Monday, November 23, 2015

A Disappointing Study, but – Carry On!

“Mind What You Eat: Can ‘intuitive eating’ be as effective as calorie counting?" (Gretchen Reynolds for The New York Times Magazine, 11/22/15) got me all excited.    Reynolds cites a study conducted by Judith C. Anglin and published in Nutrition and Health that compared weight loss success between subjects who cut calories and subjects who ”practiced intuitive eating – a program, according to intuitiveeating.org, guided by 10 principles like ‘Reject the diet mentality,’ ‘Honor your hunger,’ and ‘Make peace with food.’”  At last!  I thought, and read eagerly, until Anglin’s blunt conclusion that sensitivity to internal cues alone will not keep weight off for the long haul. She says: “Calories matter.”

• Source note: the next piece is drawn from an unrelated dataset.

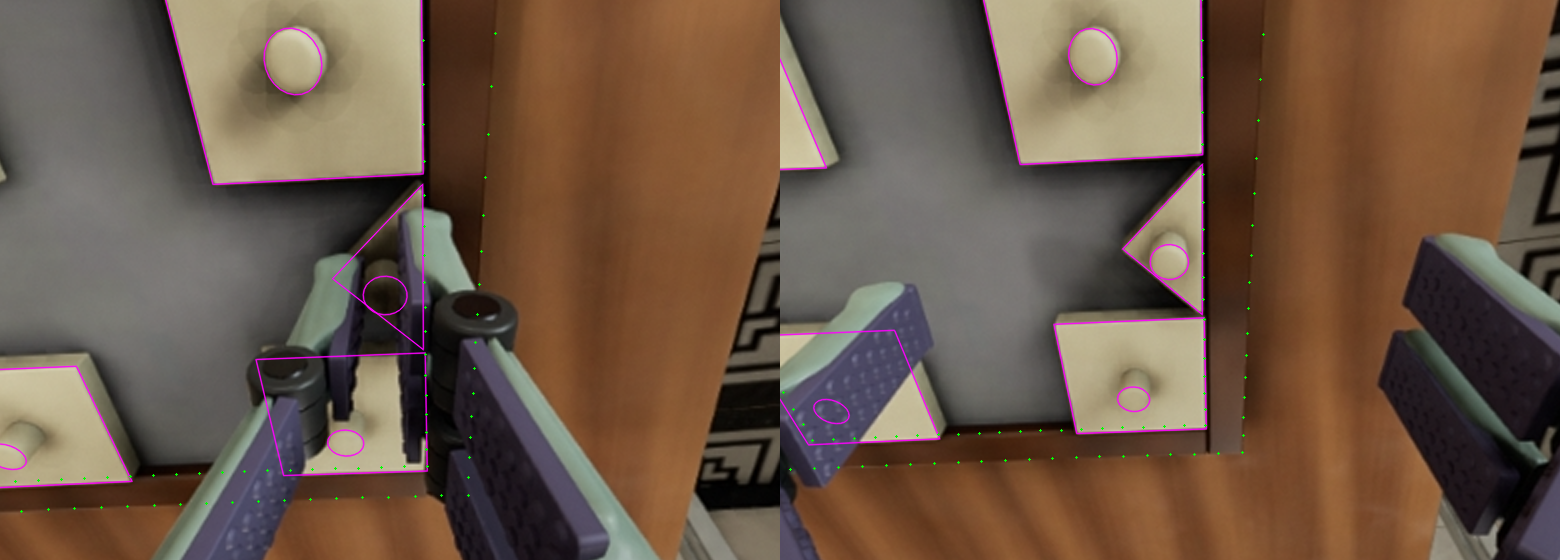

I beg to disagree.  Of course weight loss can be achieved without counting mathematical abstractions.  I published a book about this in 1971.  I completely revised and republished “The Anti-Diet: learning to be in the moment with food after forty five years of maintaining a desirable weight just by listening to my gut.  
    
What’s wrong with Anglin’s study and others like it?  Well, for one thing, it was much, much too short.  It spanned just 6 weeks (with a follow-up at 9).  That’s hardly time enough to re-wire the brain for a discipline of focus rather than restraint, to undo years of ingrained guilt, to send the mental clutter of misinformation about what is good or bad for you to the recycle bin. It took me a good 6 months to make a turnaround back in 1967.  Fine-tuning awareness in eating (or any important human function) is a lifelong process.  It doesn’t follow a straight line, and it differs for every individual.
      
Anglin’s study was designed around Tribole and Resch’s well-respected program that systematizes many of the fundamentals I discovered on my own.  But, programs must be “followed,” and studies are inherently “controlled.” I can’t imagine doing the kind of thorough, quirky, and intensely individual work I did to revitalize my relationship with food while being scrutinized, interviewed, and weighed on a weekly basis.  You have to really want to give mindfulness a wholehearted try. It’s an inside job, an enormous lesson in self-trust and “letting go.” Signing up 16 distractible college students for 6 weeks (and maybe paying them a small stipend) is a set-up for negative results.  It couldn’t begin to measure the effectiveness of intuitive eating, as I understand it.
       
The results of my own, successful 45-year “study” strongly suggest that our innate capacity to know when, what, and how much we want to eat is actually sufficient, probably for most of us.  Hasty conclusions to the contrary only benefit the quick fix gurus and hucksters of often dangerous remedies that put overeaters even further out of touch.  They perpetuate learned habits of eating that are also promoted and reinforced by institutions we like to think of as reliable.
   
To understand how medical research, the food industry, and the government have contributed to mindless eating on a national scale, may I recommend NinaTeicholz’s “The Big Fat Surprise.” There is a link between this important book and the stubborn resistance to alternatives to conventional dieting like the ones Evelyn Tribole and Elyse Resch (of intuitiveeating.org) and I offer.  And, while we wait for widespread acceptance of the simplest, most natural, most logical way to lose weight and keep it lost, enjoy Karen Wexler’s delightful book, “Having My Cake.”  Our day will come.